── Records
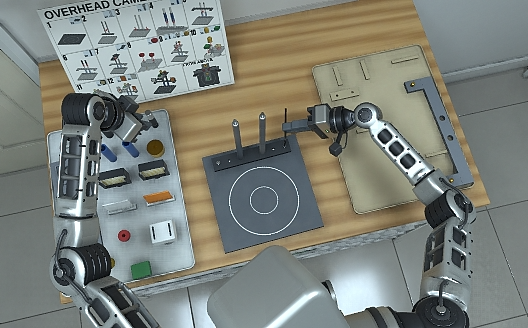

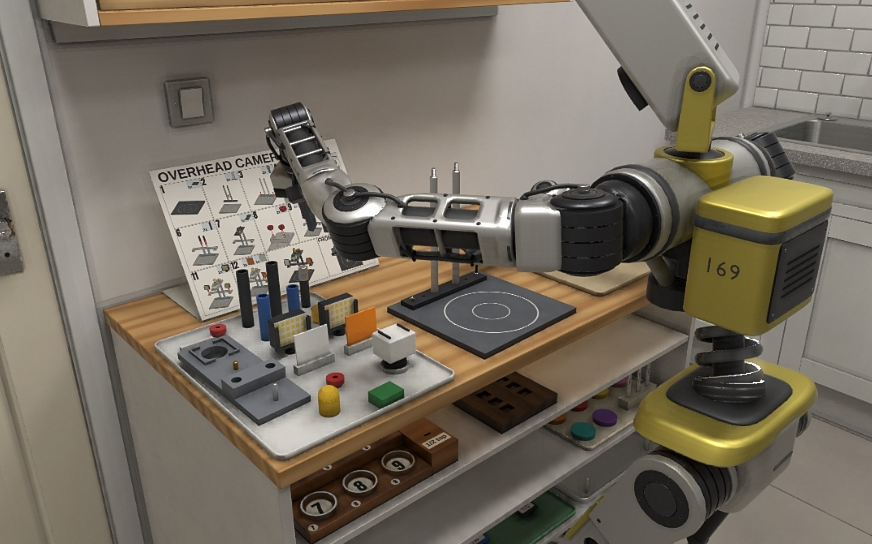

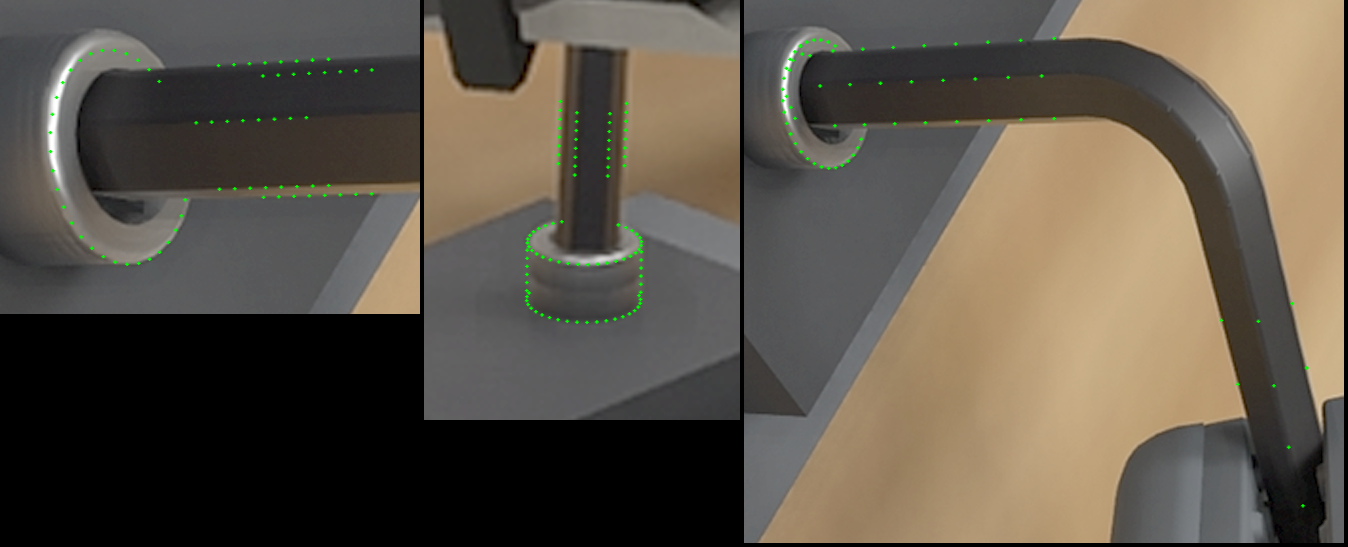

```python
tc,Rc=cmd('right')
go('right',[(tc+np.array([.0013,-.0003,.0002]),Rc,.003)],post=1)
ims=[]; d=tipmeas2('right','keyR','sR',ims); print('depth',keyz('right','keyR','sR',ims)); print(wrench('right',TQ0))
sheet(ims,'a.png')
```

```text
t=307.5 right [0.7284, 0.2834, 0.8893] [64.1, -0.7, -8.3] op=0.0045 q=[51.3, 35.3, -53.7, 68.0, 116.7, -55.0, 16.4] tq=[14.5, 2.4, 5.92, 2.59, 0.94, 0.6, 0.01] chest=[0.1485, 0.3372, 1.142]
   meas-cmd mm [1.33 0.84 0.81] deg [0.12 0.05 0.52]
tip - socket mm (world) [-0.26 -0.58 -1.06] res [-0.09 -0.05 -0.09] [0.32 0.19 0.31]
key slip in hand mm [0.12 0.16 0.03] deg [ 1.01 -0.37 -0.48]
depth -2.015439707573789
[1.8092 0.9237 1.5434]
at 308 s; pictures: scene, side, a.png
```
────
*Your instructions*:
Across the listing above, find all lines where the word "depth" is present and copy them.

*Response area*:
ims=[]; d=tipmeas2('right','keyR','sR',ims); print('depth',keyz('right','keyR','sR',ims)); print(wrench('right',TQ0))
depth -2.015439707573789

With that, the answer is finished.